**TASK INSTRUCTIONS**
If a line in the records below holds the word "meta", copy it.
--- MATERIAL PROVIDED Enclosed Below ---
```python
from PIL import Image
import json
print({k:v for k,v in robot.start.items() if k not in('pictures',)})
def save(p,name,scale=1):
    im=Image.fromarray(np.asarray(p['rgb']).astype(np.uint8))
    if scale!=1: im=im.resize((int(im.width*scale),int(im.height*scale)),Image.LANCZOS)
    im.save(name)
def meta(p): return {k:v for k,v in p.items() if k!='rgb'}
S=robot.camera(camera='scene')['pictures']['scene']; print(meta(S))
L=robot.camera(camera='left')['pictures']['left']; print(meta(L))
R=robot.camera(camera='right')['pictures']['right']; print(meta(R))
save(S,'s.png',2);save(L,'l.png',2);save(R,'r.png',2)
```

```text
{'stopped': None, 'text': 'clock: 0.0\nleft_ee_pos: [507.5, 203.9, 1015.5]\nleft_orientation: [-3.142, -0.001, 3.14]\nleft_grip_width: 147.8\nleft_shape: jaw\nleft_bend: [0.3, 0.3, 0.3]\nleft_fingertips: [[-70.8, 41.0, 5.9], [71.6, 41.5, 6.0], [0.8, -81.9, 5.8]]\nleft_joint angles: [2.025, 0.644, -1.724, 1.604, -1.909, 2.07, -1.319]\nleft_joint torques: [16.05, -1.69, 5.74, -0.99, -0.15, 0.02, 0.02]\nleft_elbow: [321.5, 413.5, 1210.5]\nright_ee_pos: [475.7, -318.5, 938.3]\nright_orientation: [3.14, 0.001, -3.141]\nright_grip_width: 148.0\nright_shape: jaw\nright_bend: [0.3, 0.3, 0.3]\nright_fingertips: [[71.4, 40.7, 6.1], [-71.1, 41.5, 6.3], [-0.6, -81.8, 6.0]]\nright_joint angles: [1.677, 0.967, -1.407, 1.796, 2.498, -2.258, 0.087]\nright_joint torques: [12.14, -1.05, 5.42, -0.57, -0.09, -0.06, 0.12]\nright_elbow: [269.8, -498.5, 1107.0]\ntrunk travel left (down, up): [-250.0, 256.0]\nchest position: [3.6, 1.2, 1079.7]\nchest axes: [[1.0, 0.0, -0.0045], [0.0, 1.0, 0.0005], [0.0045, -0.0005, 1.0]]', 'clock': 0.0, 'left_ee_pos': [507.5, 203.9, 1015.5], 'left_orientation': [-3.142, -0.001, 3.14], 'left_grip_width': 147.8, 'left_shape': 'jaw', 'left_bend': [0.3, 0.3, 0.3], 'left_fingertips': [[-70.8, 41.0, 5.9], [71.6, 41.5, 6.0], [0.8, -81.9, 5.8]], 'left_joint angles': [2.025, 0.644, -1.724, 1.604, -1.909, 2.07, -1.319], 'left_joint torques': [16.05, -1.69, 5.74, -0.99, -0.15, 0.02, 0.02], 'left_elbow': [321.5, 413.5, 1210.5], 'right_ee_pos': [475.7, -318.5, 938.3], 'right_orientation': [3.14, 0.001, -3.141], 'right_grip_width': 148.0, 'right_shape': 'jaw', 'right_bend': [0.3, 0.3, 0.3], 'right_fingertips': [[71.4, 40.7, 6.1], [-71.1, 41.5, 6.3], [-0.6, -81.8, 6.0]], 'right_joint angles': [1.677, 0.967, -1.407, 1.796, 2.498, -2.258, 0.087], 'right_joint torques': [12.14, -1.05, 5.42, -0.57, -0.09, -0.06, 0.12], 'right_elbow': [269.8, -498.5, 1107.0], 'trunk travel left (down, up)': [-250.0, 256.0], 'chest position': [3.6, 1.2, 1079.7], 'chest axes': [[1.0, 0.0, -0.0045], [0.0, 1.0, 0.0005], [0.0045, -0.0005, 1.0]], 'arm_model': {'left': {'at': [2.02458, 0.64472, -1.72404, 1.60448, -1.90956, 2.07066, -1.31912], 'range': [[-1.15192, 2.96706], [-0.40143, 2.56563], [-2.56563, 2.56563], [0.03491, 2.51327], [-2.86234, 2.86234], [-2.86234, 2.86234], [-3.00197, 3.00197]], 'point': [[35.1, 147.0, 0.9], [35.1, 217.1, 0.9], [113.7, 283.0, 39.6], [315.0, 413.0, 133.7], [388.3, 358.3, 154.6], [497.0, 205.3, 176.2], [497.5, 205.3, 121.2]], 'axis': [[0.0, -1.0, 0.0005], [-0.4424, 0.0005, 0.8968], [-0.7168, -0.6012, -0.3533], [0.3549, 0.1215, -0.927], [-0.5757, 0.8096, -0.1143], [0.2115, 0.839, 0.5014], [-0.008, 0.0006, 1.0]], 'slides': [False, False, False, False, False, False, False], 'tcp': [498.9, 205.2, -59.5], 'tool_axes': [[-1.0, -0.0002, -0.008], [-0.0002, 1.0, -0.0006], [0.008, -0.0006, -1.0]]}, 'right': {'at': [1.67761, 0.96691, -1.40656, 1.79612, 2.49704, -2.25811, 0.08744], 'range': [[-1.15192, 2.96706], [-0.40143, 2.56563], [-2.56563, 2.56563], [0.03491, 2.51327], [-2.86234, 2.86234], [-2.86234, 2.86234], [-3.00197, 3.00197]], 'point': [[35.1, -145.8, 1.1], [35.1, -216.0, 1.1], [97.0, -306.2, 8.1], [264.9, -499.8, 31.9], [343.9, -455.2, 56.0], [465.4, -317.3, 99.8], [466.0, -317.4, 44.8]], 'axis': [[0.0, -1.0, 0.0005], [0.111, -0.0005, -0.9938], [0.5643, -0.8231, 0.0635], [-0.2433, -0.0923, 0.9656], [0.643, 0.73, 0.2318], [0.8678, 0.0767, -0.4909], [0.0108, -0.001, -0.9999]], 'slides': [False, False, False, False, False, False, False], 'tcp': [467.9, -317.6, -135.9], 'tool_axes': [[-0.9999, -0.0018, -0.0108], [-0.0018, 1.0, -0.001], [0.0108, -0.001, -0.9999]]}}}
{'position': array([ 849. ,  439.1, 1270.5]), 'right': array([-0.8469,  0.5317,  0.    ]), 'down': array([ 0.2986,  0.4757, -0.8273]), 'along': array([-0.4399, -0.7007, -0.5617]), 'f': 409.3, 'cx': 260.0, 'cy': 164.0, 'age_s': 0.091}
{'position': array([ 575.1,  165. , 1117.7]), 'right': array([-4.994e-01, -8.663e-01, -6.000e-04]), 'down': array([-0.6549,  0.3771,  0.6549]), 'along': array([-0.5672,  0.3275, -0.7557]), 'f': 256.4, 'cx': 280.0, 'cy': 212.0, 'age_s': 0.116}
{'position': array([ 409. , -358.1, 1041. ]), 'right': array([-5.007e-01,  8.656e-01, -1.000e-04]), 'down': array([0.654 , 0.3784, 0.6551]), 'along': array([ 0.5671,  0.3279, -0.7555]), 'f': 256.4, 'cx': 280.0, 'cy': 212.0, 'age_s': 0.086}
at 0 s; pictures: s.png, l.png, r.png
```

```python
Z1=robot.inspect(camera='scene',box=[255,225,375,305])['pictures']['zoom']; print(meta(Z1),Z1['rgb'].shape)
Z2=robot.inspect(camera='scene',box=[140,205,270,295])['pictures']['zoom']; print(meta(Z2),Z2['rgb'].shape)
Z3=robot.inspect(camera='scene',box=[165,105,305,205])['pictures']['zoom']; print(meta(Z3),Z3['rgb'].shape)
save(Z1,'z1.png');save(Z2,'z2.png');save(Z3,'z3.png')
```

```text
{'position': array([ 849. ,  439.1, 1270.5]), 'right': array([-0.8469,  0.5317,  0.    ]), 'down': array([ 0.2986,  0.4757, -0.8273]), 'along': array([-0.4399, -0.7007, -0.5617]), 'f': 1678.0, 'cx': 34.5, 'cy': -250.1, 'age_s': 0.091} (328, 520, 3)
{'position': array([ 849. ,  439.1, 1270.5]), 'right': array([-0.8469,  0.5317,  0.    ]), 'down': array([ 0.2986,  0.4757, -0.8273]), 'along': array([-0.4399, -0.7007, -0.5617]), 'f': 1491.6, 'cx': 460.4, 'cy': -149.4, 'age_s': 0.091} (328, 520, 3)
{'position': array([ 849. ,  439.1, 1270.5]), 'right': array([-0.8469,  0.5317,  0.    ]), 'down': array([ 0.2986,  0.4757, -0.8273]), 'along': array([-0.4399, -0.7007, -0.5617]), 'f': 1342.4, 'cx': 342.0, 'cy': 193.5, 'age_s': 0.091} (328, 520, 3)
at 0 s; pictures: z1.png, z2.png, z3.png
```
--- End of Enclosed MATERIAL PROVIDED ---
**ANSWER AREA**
def meta(p): return {k:v for k,v in p.items() if k!='rgb'}
S=robot.camera(camera='scene')['pictures']['scene']; print(meta(S))
L=robot.camera(camera='left')['pictures']['left']; print(meta(L))
R=robot.camera(camera='right')['pictures']['right']; print(meta(R))
Z1=robot.inspect(camera='scene',box=[255,225,375,305])['pictures']['zoom']; print(meta(Z1),Z1['rgb'].shape)
Z2=robot.inspect(camera='scene',box=[140,205,270,295])['pictures']['zoom']; print(meta(Z2),Z2['rgb'].shape)
Z3=robot.inspect(camera='scene',box=[165,105,305,205])['pictures']['zoom']; print(meta(Z3),Z3['rgb'].shape)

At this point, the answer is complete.